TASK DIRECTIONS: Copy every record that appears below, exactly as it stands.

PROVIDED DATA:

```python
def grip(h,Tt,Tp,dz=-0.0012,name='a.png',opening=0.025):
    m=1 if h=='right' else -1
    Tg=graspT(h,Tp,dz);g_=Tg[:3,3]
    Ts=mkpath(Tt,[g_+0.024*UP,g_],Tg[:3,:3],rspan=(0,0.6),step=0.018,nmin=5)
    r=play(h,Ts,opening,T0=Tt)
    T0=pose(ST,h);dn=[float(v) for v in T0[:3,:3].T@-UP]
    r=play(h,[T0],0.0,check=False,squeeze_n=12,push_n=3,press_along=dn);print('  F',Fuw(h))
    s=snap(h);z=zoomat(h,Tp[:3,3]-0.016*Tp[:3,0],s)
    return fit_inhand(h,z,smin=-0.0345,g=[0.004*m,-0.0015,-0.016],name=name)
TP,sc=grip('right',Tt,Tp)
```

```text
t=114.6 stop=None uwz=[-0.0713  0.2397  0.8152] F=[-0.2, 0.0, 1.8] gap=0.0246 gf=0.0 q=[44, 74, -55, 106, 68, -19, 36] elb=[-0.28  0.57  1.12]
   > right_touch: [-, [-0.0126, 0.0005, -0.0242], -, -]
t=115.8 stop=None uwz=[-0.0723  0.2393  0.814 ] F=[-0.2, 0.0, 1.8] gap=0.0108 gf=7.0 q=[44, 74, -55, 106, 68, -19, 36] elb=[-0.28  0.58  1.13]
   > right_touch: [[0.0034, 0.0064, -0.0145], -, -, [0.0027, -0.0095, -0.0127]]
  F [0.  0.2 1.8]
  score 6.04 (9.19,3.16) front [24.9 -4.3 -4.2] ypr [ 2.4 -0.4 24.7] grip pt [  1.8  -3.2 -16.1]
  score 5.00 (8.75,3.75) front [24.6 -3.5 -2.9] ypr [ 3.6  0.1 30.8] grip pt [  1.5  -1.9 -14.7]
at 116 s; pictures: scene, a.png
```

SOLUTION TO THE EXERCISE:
```python
def grip(h,Tt,Tp,dz=-0.0012,name='a.png',opening=0.025):
    m=1 if h=='right' else -1
    Tg=graspT(h,Tp,dz);g_=Tg[:3,3]
    Ts=mkpath(Tt,[g_+0.024*UP,g_],Tg[:3,:3],rspan=(0,0.6),step=0.018,nmin=5)
    r=play(h,Ts,opening,T0=Tt)
    T0=pose(ST,h);dn=[float(v) for v in T0[:3,:3].T@-UP]
    r=play(h,[T0],0.0,check=False,squeeze_n=12,push_n=3,press_along=dn);print('  F',Fuw(h))
    s=snap(h);z=zoomat(h,Tp[:3,3]-0.016*Tp[:3,0],s)
    return fit_inhand(h,z,smin=-0.0345,g=[0.004*m,-0.0015,-0.016],name=name)
TP,sc=grip('right',Tt,Tp)
```

```text
t=114.6 stop=None uwz=[-0.0713  0.2397  0.8152] F=[-0.2, 0.0, 1.8] gap=0.0246 gf=0.0 q=[44, 74, -55, 106, 68, -19, 36] elb=[-0.28  0.57  1.12]
   > right_touch: [-, [-0.0126, 0.0005, -0.0242], -, -]
t=115.8 stop=None uwz=[-0.0723  0.2393  0.814 ] F=[-0.2, 0.0, 1.8] gap=0.0108 gf=7.0 q=[44, 74, -55, 106, 68, -19, 36] elb=[-0.28  0.58  1.13]
   > right_touch: [[0.0034, 0.0064, -0.0145], -, -, [0.0027, -0.0095, -0.0127]]
  F [0.  0.2 1.8]
  score 6.04 (9.19,3.16) front [24.9 -4.3 -4.2] ypr [ 2.4 -0.4 24.7] grip pt [  1.8  -3.2 -16.1]
  score 5.00 (8.75,3.75) front [24.6 -3.5 -2.9] ypr [ 3.6  0.1 30.8] grip pt [  1.5  -1.9 -14.7]
at 116 s; pictures: scene, a.png
```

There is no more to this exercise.